For each integer $n$, call ${\rm AC}(n)$ the axiom of choice restricted to families $(A_i)$ where $A_i$ has $n$ elements.
Tarski proved the funny following fact: ${\rm AC}(2) \Rightarrow {\rm AC}(4)$—if you know how to choose between 2 elements, you can choose between 4.

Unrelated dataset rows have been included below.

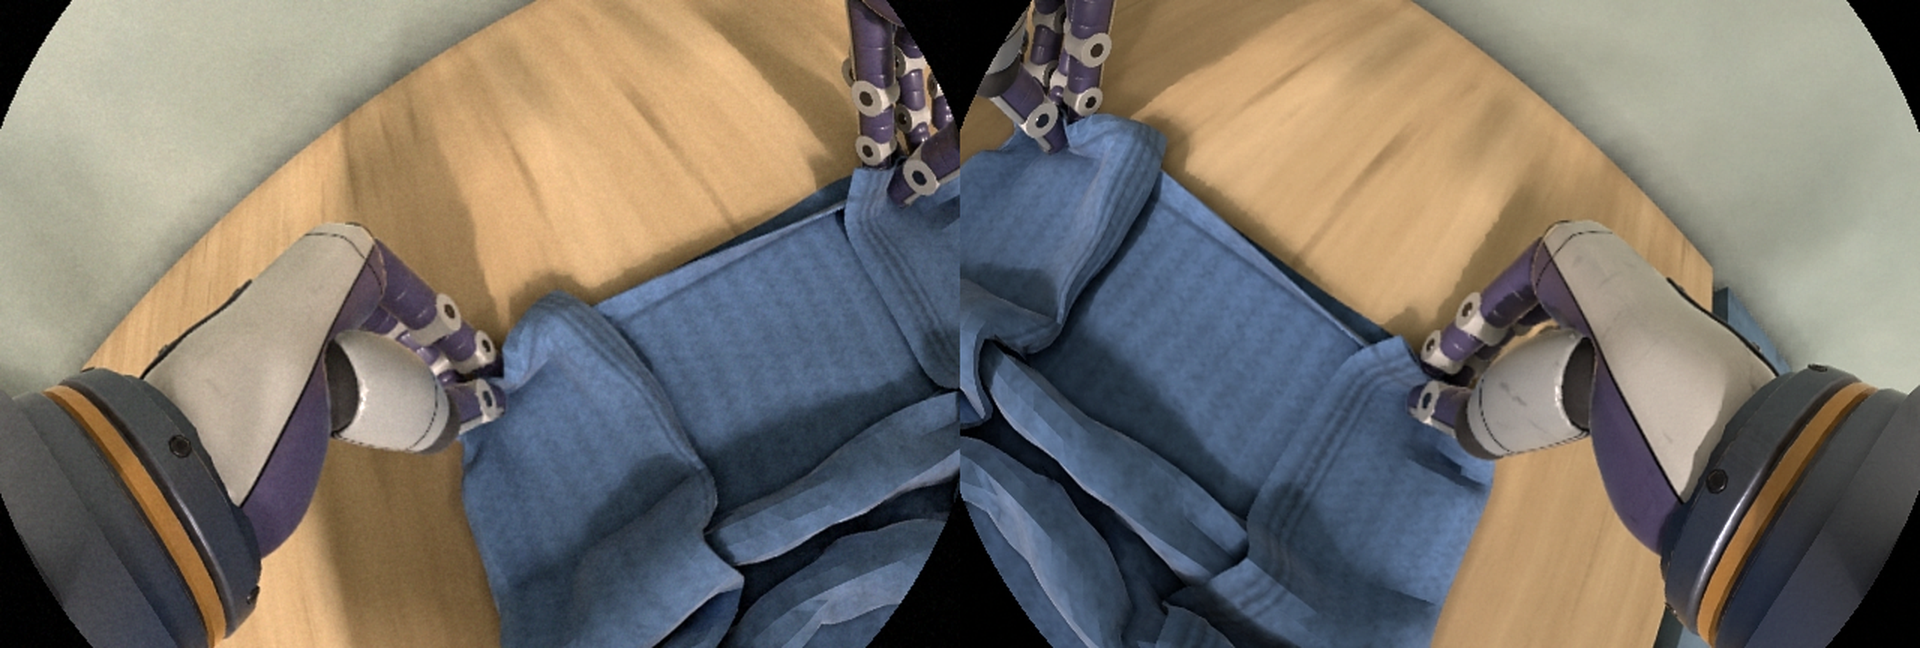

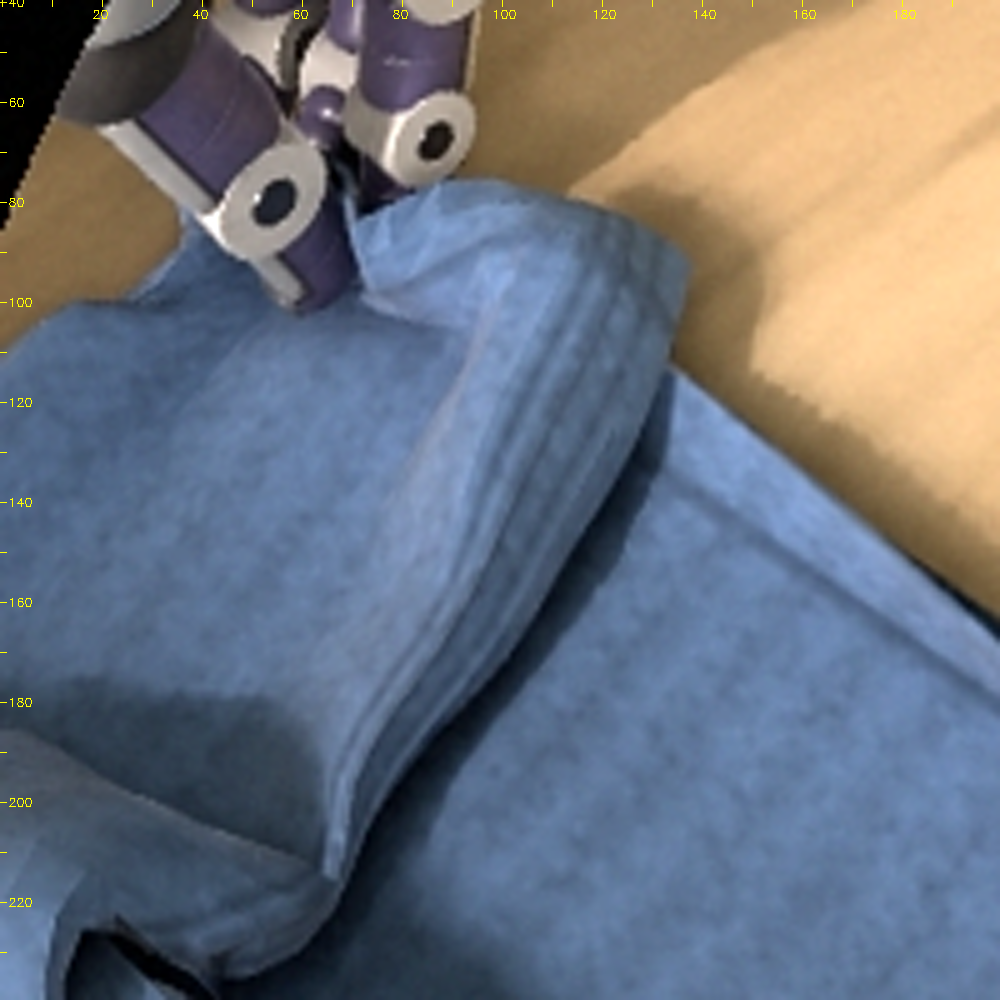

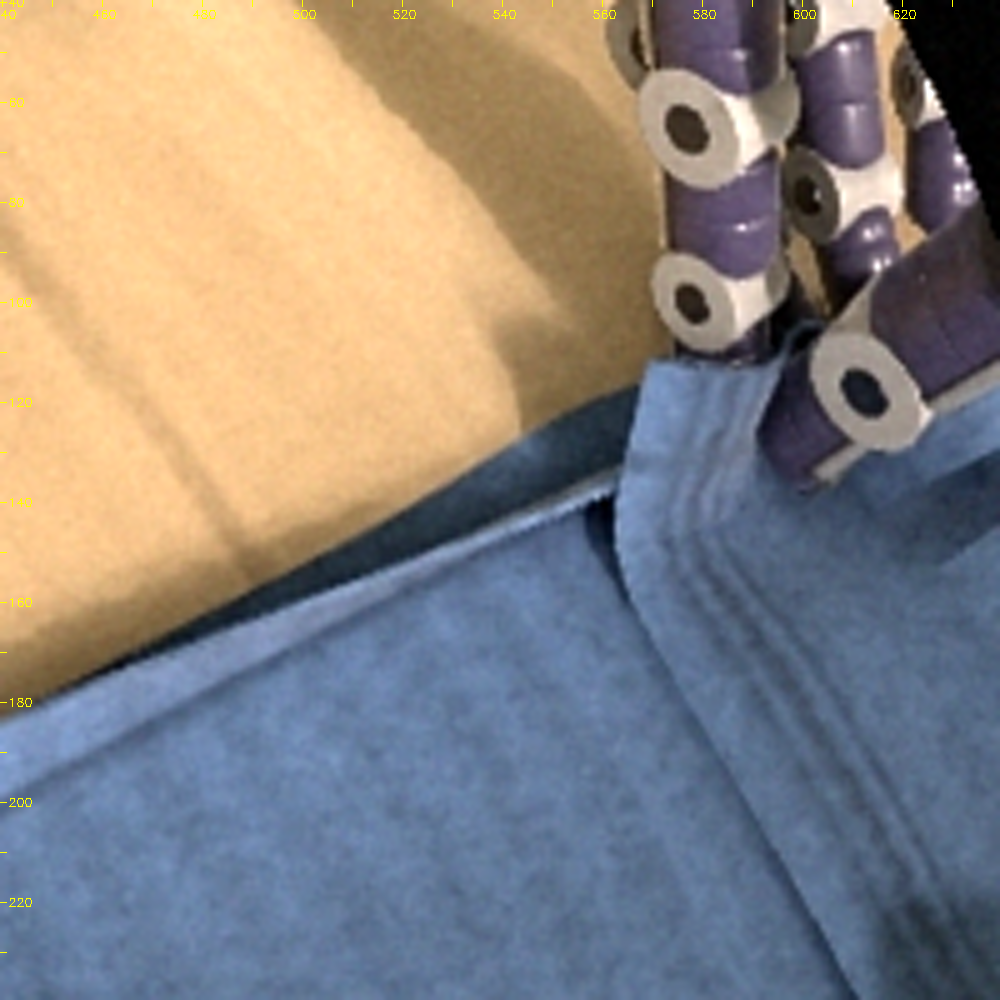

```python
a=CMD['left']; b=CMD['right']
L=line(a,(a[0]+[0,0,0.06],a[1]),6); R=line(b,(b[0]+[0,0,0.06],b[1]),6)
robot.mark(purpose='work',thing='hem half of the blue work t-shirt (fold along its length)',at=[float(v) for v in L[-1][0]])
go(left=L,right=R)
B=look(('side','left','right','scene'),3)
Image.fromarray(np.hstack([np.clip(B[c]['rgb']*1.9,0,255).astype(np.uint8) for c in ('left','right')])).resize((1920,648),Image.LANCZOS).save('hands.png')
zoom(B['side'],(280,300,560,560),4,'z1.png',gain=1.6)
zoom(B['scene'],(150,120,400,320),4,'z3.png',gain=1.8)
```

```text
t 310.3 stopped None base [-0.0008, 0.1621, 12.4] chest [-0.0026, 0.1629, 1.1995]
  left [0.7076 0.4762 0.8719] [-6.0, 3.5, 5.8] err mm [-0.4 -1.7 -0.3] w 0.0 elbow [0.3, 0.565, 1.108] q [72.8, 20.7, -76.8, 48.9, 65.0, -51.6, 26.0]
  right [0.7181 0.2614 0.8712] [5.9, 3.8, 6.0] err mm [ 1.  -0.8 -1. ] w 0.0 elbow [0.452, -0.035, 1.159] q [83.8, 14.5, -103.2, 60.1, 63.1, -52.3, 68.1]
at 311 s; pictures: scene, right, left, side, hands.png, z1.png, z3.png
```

The proof is in fact quite easy. Consider a family $(A_i)$ of sets with 4 elements. I will use choice functions furnished by ${\rm AC}(2)$ to pick-up one preferred element from $A_i$. For simplicity, label the elements of $A_i$ as $\{a,b,c,d\}$ and remove the index $i$. Then, consider the set $\{\{a,b\},\{a,c\},\{a,d\},\{b,c\},\{b,d\},\{c,d\}\}$ of all pairs of elements of $A_i$. The hypothesis ${\rm AC}(2)$ allows to choose, for each of those pairs, one preferred element. Call $n_a,n_b,n_c,n_d$ the number of times $a,b,c,d$ has been chosen; one thus has $n_a+n_b+n_c+n_d=6$ and consider those elements which have been chosen the most often, those for which $n_?$ is maximal.

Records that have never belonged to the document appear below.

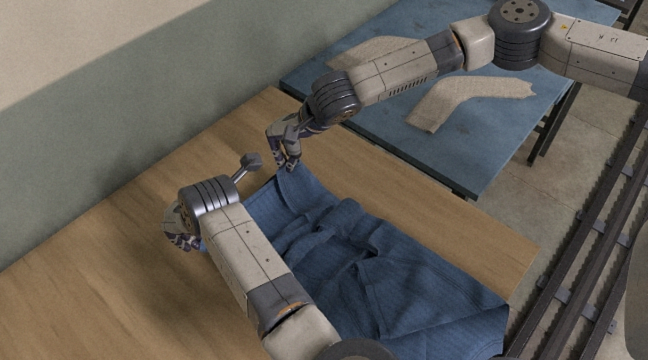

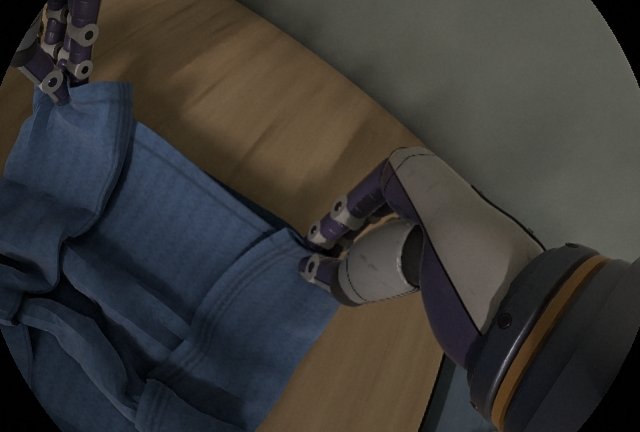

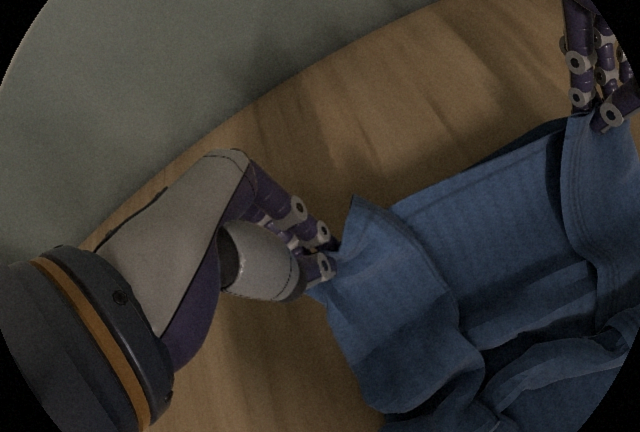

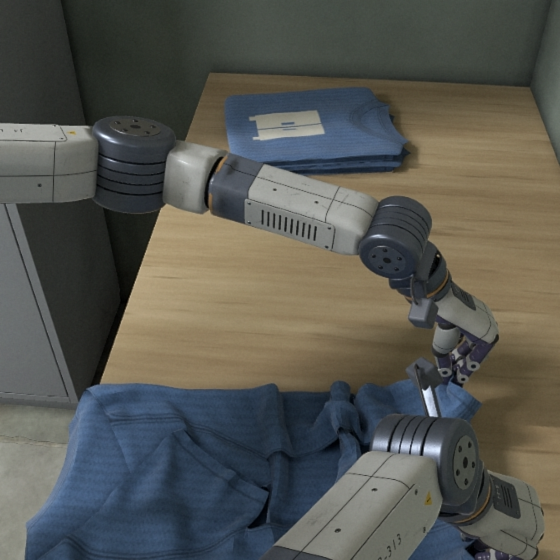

- If there is only one, let's choose it. (This happens in repartitions like $(3,1,1,1)$, etc.)
- If there are three such elements (the repartition must be $(2,2,2,0)$), let's choose the unique one which has never been chosen.

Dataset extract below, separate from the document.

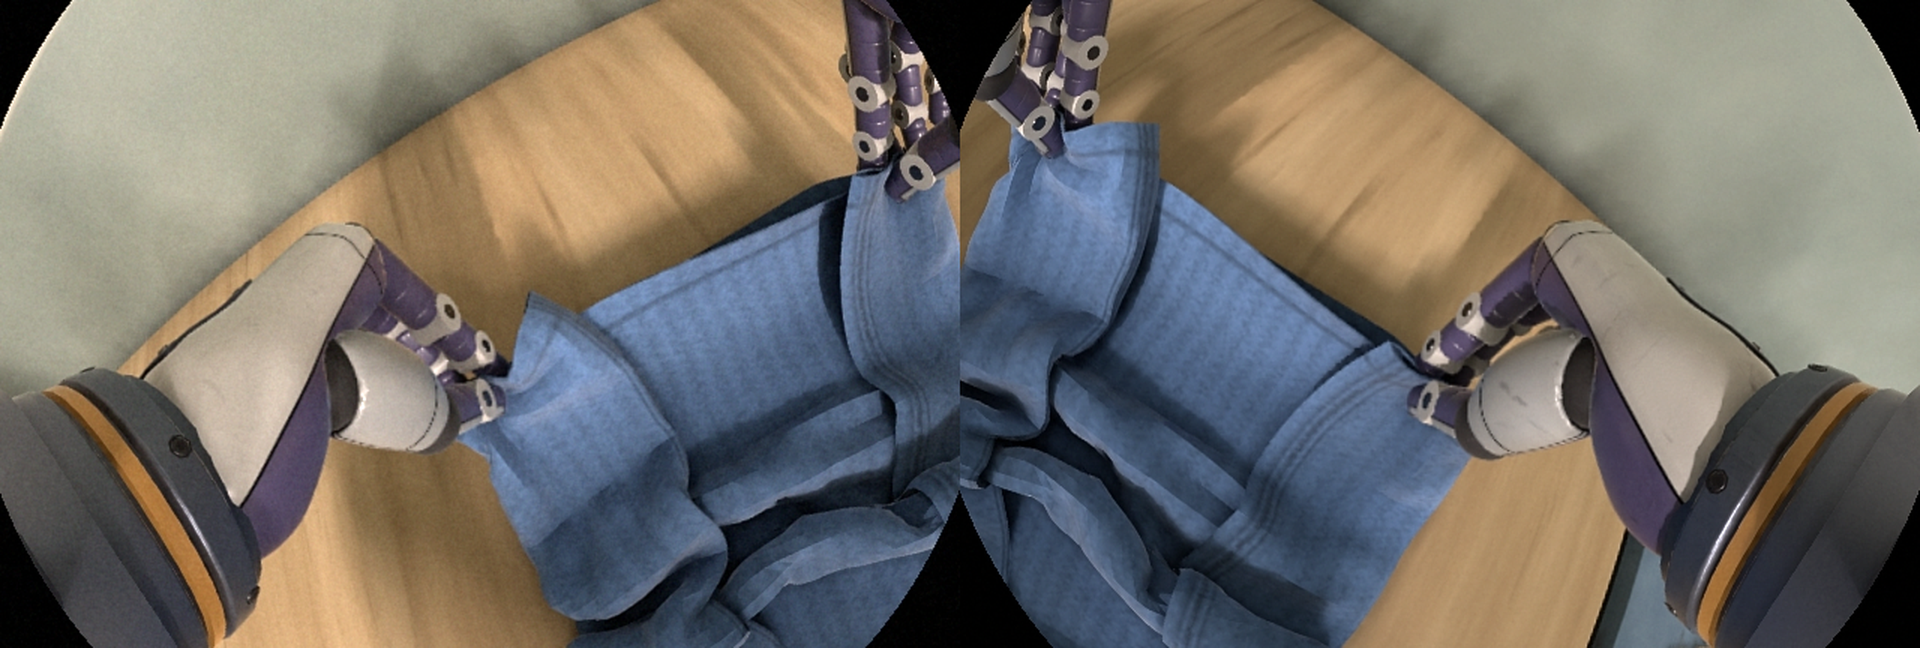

- There can't be four such elements because 4 does not divides 6.
- If there are two (repartition $(2,2,1,1)$), then use your 2-choice function on this pair!
The other funny, but more difficult, thing, is that ${\rm AC}(2)$ does not imply ${\rm AC}(3)$! Why? because the group $\{\pm1\}$ can act without fixed points on a 2-elements set but cannot on a 3-elements set. I hope to be able to say more on this another day.